SEN. JOHN MCCAIN (R), ARIZONA: Well, first of all, I don't want to take unilateral action and it's unfortunate they portray it that way. I think we need a coalition of nations that would join together and stop the massacre that's taking place in Syria as we speak. You have reported extensively. There are 7,500 people who have been massacred and more to come. Testimony by the director of National Intelligence is that momentum is on the side of Bashar Assad. Other testimony saying that Assad may go but it can take a very long period of time. And also I would add that the head of our Central Command testified yesterday that if Assad were taken down, it would be the greatest blow to Iran in 25 years.

We intervened in Bosnia, we intervened in Kosovo because people were being massacred. That is part of the president's stated national security policy. We need to act and we need to act with other nations who will join us in this cause.

COOPER: You talked about not going unilaterally. The secretary of defense, though, argues that it's not like Libya that right now there's not a coalition of states including Arab states calling for intervention. And the chairman of the Joint Chiefs said that the Syrian air defenses are a lot more sophisticated than the Libyan's air defenses, who are more difficult to hit.

MCCAIN: We spend almost $1 trillion a year on the military, Anderson. And we can't take out air defenses of Syria? That is an horrific waste of the taxpayers' dollars. Every time that one of these crises happens, and I remember well, under President Clinton, Bosnia and Kosovo, we can't do it. They can always think of reasons not to do it. We led from behind in Libya. We were the last ones on board.

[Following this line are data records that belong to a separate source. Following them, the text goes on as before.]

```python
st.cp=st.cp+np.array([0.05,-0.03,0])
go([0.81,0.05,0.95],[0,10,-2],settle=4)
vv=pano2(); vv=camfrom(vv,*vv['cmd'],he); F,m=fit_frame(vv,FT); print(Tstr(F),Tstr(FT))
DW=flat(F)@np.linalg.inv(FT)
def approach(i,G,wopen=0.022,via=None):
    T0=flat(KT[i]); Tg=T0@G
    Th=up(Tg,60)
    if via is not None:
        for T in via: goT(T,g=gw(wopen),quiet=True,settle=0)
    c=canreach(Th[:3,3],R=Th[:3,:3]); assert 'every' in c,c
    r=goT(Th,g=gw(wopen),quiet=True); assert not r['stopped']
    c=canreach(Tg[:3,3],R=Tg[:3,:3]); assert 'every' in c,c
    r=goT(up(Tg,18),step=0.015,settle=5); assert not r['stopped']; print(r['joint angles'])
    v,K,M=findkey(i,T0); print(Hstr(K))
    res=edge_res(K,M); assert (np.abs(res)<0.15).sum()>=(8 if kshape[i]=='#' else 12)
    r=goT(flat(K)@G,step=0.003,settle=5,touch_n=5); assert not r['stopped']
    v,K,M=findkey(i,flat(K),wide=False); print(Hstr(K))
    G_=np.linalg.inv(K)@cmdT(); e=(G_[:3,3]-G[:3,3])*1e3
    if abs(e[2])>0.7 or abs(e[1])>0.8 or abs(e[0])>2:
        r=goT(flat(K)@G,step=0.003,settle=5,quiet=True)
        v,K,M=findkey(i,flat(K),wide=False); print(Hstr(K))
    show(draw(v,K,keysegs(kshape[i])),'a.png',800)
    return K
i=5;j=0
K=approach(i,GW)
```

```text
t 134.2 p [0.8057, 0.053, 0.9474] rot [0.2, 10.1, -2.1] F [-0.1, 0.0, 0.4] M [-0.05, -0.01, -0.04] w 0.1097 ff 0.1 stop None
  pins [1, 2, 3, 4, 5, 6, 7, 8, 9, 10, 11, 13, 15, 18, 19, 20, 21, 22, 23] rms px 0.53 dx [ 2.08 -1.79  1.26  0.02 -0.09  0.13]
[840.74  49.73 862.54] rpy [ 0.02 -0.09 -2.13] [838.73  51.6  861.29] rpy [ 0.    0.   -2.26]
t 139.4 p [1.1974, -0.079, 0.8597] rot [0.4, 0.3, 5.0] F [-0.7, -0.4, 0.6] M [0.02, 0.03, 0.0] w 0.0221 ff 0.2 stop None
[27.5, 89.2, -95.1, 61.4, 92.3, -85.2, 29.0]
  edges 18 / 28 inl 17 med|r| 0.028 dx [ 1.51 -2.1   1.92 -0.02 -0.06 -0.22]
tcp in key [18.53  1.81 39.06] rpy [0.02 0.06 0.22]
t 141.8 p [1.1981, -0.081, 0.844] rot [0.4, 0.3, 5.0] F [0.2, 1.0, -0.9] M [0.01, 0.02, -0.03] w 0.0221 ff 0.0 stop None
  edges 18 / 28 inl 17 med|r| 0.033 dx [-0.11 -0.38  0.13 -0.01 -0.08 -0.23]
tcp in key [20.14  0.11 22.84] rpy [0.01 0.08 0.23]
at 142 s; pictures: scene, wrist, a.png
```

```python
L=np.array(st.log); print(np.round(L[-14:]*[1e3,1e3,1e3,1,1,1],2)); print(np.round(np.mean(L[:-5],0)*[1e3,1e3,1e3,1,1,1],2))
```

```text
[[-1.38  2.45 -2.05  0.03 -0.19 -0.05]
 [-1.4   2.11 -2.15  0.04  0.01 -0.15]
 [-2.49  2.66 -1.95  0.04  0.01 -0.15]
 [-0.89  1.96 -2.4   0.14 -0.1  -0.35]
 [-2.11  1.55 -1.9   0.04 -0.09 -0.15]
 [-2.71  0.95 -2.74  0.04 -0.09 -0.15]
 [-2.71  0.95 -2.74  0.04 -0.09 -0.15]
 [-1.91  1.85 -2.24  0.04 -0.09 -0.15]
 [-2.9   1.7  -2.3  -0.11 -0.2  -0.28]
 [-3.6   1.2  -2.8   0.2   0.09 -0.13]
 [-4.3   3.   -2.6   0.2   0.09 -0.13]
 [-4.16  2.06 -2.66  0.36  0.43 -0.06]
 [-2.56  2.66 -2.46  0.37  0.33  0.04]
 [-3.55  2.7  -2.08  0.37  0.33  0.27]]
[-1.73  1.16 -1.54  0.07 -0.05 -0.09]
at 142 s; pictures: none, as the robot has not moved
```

By the way, the -- the Saudi foreign minister called for arming the rebels. There is other nations, Qatar, UAE and others are working to help the Syrians. But those people who watch CNN every night are treated or have the opportunity unfortunately to watch the sad spectacle of Syrians being massacred by Bashar Assad.

If we can do something about it, and we can, we should, unilaterally, and it's going to -- excuse me, not unilaterally. No boots on --

(END VIDEOTAPE)

(COMMERCIAL BREAK)

COOPER: Hey, welcome back to the program. We clearly had a major technical problem. We had to go to a commercial break. We're going to reset that interview with John McCain. We taped it just shortly before we went to air. So here's the interview with John McCain in its entirety.

(BEGIN VIDEOTAPE)

COOPER: Senator McCain, the president and the secretary of defense have both said that to take unilateral military action at this point would be a mistake. Why do you think they're wrong?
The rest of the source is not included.